A New York State judge has granted a procedural win to E. Jean Carroll, a former Elle columnist who alleges that President Donald Trump sexually assaulted her in the 1990s in the dressing room of a department store.
Carroll sued Trump for defamation after he said he’d never met her and because he claimed she was lying about him to try to sell a book. (A picture shows Carroll together with Trump.) Trump argues in return that he should have not have to face the litigation. Among his claims is that “the Supremacy Clause of the United States Constitution prohibit[s] state court subject matter jurisdiction over a sitting United States President,” wrote Judge Verna L. Saunders in a brief recap of the president’s legal argument.

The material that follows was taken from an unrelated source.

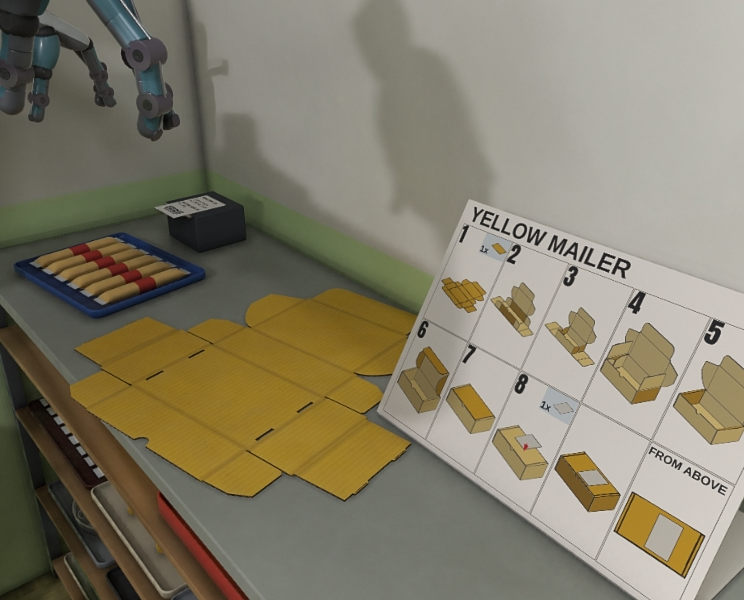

Trump attempted to argue that the Carroll case should be stayed until the courts can determine the jurisdictional issue, which is also being litigated at the state appellate court level in a similar case filed against Trump by Summer Zervos. Trump’s argument goes that the Carroll case should sit on hold until the jurisdiction issue is settled in Zervos’s case — and henceforth applied to Carroll’s case.
Carroll argued that Trump’s attorneys were merely attempting to inject another delay tactic into the proceeding.

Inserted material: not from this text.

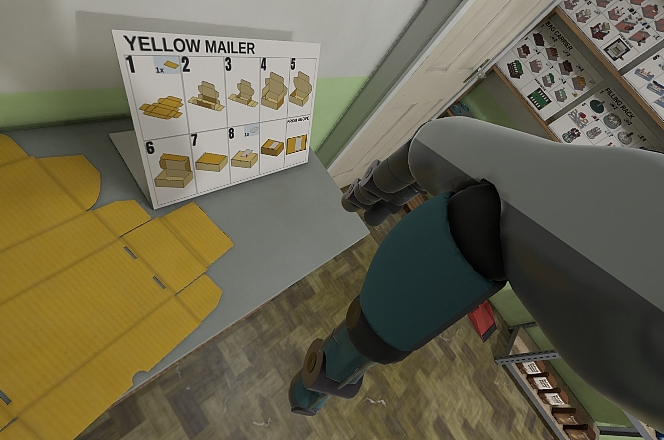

The judge disposed of the arguments by reminding both sides that even though the Zervos case was still winding its way through the state court system, the U.S. Supreme Court decided the issue in Trump v. Vance, the litigation over a state criminal subpoena of president’s tax returns from his finance firm.
“Article II and the Supremacy Clause do not categorically preclude, or require a heightened standard for, the issuance of a state criminal subpoena to a sitting President,” Judge Saunders wrote, quoting the syllabus (but not the actual opinion from) Trump v. Vance. (The actual words of the holding are similar enough so as not to quibble too much over the precise source.)
The judge further quoted this passage from Vance after a brief discussion about the lack of ability by a state prosecutor or state court system from effecting a constitutional matter at the federal level:
Two hundred years ago, a great jurist of our Court established that no citizen, not even the President, is categorically above the common duty to produce evidence when called upon in a criminal proceeding. We reaffirm that principle today and hold that the President is neither absolutely immune from state criminal subpoenas seeking his private papers nor entitled to a heightened standard of need. The “guard[] furnished to this high officer” lies where it always has—in “the conduct of a court” applying established legal and constitutional principles to individual subpoenas in a manner that preserves both the independence of the Executive and the integrity of the criminal justice system.
“This court construes the holding in Vance applicable to all state court proceedings in which a sitting President is involved, including those involving his or her unofficial/personal conduct,” Saunders ruled. “Accordingly, the application for a state is denied.”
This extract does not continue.